Herquet manages communications for the association. She has been reaching out to foundations about obtaining grant funding for the association. Some college newsrooms are better funded than others and can give writers and editors stipends.
She’s hopeful that uniting the newsrooms will result in better experiences for students and more funding.
La Salle’s publication is only digital; there is no print version. Costs are minimal, but funding would cover professional workshops for students and costs, such as travel, associated with their reporting.
The Whit, Rowan University’s student news site, prints a newspaper once a week and receives financial support via student government, but print costs are rising, said junior Katie Thorn, who serves as managing editor.
“We’re trying to figure out with the budget we have if it is possible and what we are going to have to sacrifice to keep our paper printing,” Thorn said.

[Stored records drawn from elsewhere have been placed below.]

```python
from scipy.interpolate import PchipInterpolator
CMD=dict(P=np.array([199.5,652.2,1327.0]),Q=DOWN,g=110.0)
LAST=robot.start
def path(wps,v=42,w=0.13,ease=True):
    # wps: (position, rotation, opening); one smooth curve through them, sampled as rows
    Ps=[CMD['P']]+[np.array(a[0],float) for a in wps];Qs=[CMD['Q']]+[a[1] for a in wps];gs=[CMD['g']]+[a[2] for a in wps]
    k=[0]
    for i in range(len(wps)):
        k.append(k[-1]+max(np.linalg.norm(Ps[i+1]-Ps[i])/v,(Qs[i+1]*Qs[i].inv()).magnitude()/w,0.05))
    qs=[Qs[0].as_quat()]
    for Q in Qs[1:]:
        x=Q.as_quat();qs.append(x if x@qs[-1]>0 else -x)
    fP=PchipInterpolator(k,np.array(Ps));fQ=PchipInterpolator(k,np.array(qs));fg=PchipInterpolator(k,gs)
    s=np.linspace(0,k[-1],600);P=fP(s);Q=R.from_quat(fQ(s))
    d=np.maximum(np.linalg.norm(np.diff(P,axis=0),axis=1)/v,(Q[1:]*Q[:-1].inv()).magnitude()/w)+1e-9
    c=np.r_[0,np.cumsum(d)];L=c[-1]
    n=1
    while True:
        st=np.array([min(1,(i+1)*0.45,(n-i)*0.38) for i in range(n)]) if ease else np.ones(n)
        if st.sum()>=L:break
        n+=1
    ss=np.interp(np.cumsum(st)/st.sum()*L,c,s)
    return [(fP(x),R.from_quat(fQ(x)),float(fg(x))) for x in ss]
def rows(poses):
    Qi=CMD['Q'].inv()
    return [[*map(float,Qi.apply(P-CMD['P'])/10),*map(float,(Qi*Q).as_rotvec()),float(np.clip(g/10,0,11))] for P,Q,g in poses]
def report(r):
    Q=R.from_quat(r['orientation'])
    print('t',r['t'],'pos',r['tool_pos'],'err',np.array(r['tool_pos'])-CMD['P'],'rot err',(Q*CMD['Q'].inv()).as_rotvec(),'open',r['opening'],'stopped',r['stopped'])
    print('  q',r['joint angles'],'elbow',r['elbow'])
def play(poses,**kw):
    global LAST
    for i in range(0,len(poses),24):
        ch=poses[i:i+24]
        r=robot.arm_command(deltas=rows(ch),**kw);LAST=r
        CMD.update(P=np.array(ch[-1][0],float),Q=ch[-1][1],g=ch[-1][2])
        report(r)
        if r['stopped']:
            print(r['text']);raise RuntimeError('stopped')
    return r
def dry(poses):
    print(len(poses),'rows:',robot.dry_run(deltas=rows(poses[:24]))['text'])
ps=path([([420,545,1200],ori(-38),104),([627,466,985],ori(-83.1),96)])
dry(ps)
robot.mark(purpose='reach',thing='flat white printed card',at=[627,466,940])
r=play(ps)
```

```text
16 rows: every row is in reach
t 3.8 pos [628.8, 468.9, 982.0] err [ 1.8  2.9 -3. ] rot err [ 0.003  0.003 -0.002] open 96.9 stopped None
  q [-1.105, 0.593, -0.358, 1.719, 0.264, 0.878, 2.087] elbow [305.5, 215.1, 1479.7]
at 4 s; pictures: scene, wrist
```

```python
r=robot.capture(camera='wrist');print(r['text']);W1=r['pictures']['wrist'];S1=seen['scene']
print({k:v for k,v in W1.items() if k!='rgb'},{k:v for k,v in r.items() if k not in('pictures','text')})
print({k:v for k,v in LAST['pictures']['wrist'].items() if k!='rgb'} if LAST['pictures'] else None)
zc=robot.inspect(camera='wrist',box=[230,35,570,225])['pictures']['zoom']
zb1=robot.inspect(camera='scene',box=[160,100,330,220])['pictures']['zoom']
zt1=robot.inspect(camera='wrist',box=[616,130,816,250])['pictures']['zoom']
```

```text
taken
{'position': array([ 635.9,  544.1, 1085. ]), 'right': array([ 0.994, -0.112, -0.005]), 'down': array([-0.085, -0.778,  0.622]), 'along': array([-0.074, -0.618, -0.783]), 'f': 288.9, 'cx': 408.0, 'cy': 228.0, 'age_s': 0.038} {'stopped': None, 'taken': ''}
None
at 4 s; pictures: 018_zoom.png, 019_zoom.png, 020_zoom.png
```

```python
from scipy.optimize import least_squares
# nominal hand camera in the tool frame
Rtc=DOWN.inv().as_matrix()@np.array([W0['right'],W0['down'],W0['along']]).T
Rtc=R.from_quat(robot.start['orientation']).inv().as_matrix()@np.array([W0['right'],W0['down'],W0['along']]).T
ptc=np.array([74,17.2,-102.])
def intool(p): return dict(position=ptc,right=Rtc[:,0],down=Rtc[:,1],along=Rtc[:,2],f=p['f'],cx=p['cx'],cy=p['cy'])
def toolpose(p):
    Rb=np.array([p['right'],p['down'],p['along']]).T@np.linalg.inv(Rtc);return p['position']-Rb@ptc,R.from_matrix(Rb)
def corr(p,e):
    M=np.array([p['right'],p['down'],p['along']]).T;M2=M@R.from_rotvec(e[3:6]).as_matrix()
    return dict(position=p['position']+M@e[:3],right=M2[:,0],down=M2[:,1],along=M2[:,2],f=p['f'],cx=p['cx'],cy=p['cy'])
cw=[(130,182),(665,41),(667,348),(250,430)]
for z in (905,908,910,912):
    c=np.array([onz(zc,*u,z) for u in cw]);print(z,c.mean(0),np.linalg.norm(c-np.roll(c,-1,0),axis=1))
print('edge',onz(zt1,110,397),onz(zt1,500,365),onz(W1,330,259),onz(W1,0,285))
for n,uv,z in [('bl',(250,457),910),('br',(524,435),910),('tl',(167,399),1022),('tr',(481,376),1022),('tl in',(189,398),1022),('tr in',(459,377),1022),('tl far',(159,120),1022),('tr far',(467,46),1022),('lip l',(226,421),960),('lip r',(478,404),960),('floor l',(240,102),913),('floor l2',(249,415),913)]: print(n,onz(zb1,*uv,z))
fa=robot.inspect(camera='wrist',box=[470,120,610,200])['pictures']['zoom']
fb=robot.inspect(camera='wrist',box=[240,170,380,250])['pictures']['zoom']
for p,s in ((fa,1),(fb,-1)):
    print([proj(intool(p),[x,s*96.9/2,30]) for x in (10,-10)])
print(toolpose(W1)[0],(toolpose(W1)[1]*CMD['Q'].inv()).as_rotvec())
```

Thorn, who is serving as treasurer for the association, said it’s been helpful to learn that other student organizations are facing the same challenges.
“Journalism as a whole is such a scary world right now,” said Thorn, 20, a journalism major from Mantua, Gloucester County, “and you’re kind of throwing yourself into the fire. Am I going to find a job? Where does my future lie? Having people who support you and uplift you is a great thing.”
Haverford’s student newspaper has received funding via the president’s office and is able to pay its writers, Juzang said. In January, the Clerk will publish its first print edition.
But the Clerk would like resources for deeper reporting and investigative work and mentorship, he said.
Juzang, who hopes to pursue a graduate degree in communication management next year at the University of Southern California, said he’s invested thousands of dollars of his own money to get the association started. He currently works as a research/editorial intern for NBC Sports.
He said the association also has received support from the Philadelphia-based Foundation for Individual Rights and Expression.
Juzang said he would like to help schools, including Widener and Lincoln, that used to have student news sites revive them. He also has begun talking to student journalists in other metro areas, including Washington, Boston, New York, and Baltimore, about starting an association for their university newsrooms, he said.
Mills, the Haverford communications administrator, was pleased to see Juzang take that conversation the two had last March and create a mechanism for student journalists to share their experiences and learn from each other.
“It’s really important for the students to share resources and knowledge and wisdom,” he said. “For those of us who value student journalism, it’s great to see them prioritizing this and making the time to do it.”